On Thursday, July 23, 2020 at 10:03:36 PM UTC-5 [email protected] wrote:

> If such a theory could be constructed, it would have particles to manifest 
> excited states, called gravitons. But for a BH, gravitons generated by its 
> mass couldn't escape, so they couldn't function as force carrying particles 
> as in other quantum field theories. We'd still need Einstein's GR to 
> account for the gravitational "force" via curvature of space-time. So what 
> would a quantum theory of gravity buy us? Why do we need it? AG
>

The way you state this illustrates considerable confusion and in these 
threads I and others have indicated how to think of this. This does not 
involve gravitons coming out of black holes. You have repeated this error a 
number of times.

A weak low energy quantum gravitation is easy to derive. The low energy 
limit of gravitation is linear because terms in the curvature involving the 
square of connection terms are much smaller. This makes gravitation and 
gravitational waves linear. Quantization is not much different from 
quantizing electrodynamics in QED. The gravitational waves detected by the 
LIGO are long wavelength and with small amplitude.
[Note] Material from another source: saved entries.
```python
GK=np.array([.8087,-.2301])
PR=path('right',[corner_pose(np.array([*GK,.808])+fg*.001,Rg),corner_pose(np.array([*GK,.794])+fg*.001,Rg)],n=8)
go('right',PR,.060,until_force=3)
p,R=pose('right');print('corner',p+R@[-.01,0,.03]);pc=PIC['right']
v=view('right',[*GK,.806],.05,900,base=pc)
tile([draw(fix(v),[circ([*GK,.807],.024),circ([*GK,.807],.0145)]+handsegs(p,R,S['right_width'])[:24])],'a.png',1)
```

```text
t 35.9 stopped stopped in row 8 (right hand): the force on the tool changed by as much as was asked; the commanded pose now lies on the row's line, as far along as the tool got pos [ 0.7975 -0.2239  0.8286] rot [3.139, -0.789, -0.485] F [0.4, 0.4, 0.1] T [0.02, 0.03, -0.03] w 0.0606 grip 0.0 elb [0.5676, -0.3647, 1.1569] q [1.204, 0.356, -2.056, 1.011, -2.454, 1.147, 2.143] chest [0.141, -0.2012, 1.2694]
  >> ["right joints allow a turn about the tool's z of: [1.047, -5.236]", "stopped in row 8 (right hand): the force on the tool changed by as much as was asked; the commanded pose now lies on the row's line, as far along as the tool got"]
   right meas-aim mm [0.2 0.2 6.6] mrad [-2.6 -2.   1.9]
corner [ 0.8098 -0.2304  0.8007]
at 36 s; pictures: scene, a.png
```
There should be 
signatures of gravitons there which would be linear. As the wavelength 
shortens the energy increases and as this approaches TeV and higher energy 
the nonlinear terms become appreciable. The nonlinear feature of 
gravitation, and that it is an exterior fibration so the field correlates 
direction with the quantum wave, means this is a nonlinear quantum 
mechanics, which is a contradiction of quantum mechanics.